La ministre fédérale du Patrimoine canadien, Mélanie Joly, a qualifié les commentaires de M. Potter «d’inacceptables», l’accusant de prendre un «raccourci totalement absurde». Elle a ajouté que sa rétractation était «la bonne chose à faire».
Aux Communes, le bloquiste Mario Beaulieu a présenté une motion dénonçant l’article, mais celle-ci a été rejetée faute de consentement unanime des députés. Il a qualifié l’article de «charge québécophobe d’une rare intensité» et de «Quebec bashing», exhortant le Maclean’s à s’excuser également.
– Avec la collaboration de Patrick Bellerose et Christopher Nardi
Qui est Andrew Potter?
- Directeur de l’Institut d’études canadiennes de McGill, depuis août 2016
- Ex-rédacteur en chef du Ottawa Citizen
- De 2006 à 2011, il est chroniqueur d’Affaires publiques au MacLean’s
- Il a enseigné la philosophie de 2001 à 2004 à Trent University à Peterborough
- Il a étudié la philosophie à McGill, où il a obtenu un baccalauréat en Arts en 1993
- Il a obtenu un doctorat de l’Université de Toronto
- Il a fait des études en Éthiques à l’Université de Montréal à titre de titulaire d’une bourse postdoctorale
Sources : Linkedin de Andrew Potter et l’Institut de McGill
Extraits de la chronique
«Le moindre stress se fraie un chemin dans les fissures du squelette politique transformant ces fissures en fractures et l’idée même de la société québécoise se met à ressembler à un job de peinture cheap d’un atelier de carrosserie».
«Le fiasco (de l'autoroute 13) est dépeint comme un scandale politique, marqué par la paresse administrative, l’absence de leadership et un échec de la communication.

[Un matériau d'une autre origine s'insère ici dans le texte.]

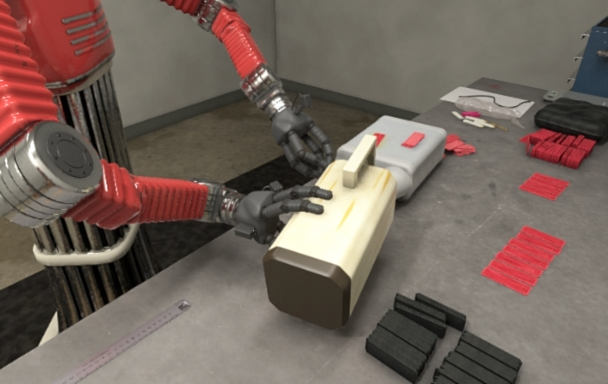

Bien qu’il y ait un peu de tout ça dans cet épisode, ce qui est beaucoup plus inquiétant, c'est la façon dont le cafouillage a révélé l’important malaise qui ronge les fondements de la société québécoise.»
«Comparativement au reste du pays, le Québec est une société où il y a peu de confiance, à la limite de l'aliénation pathologique, déficiente dans plusieurs des formes de capital social de base que les autres Canadiens tiennent pour acquis.»
«L’absence de solidarité se manifeste de différentes façons et est si criante que ça fait partie du bruit ambiant de la ville. Un exemple flagrant: les policiers de Montréal ne portent pas d'uniformes appropriés. Depuis 2014, les policiers municipaux portent des pantalons de camouflage rose, jaune et rouge en guise de protestation contre la réforme des régimes de retraite.»
«Ce ne sont pas seulement les restaurants. Différents entrepreneurs, ou garagistes insistent pour que vous payiez en argent comptant. Il en va de même pour les médecins de famille ou les cliniques d’échographie. Ce qui est frappant ce n’est pas que les guichets automatiques des banques distribuent des 50 $ par défaut, c’est que tout le monde les acceptera.»